Rethinking Public Administration: Logic and Viewpoints of Need Spillover Theory
Liu Taigang

  [Abstract]From standpoints of the need spillover theory, public affairs are originated from private need spill over which refers to a situation that somebody's need has gone beyond or spilled over his/her ability and his/her family's ability. The final task of public administration is to resolve issues of need spillover. Issues of need spillover can be resolved only via somebody's behavior benefiting others, including volunteering behavior benefiting others and reluctant behavior benefiting others. So-called publicness is to benefit others rather than himself/herself. Sequence for resolving issues of need spillover should be determined according to the justice of private needs, and the justice of private needs should be measured according to rationality of prophet rather than interests of a living person.
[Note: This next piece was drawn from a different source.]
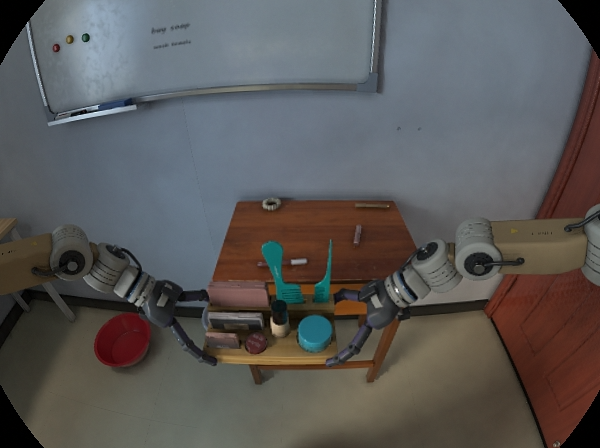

Public interest is a spillover need with overwhelming justice to other spillover need, while both of them are conflicting each other. Knowledge system of public administration consists of knowledge about techniques using resources and knowledge about value that the techniques should serve for. The education object of public administration is to make people own the mind of benefiting others, the knowledge of benefiting others and the ability of benefiting others.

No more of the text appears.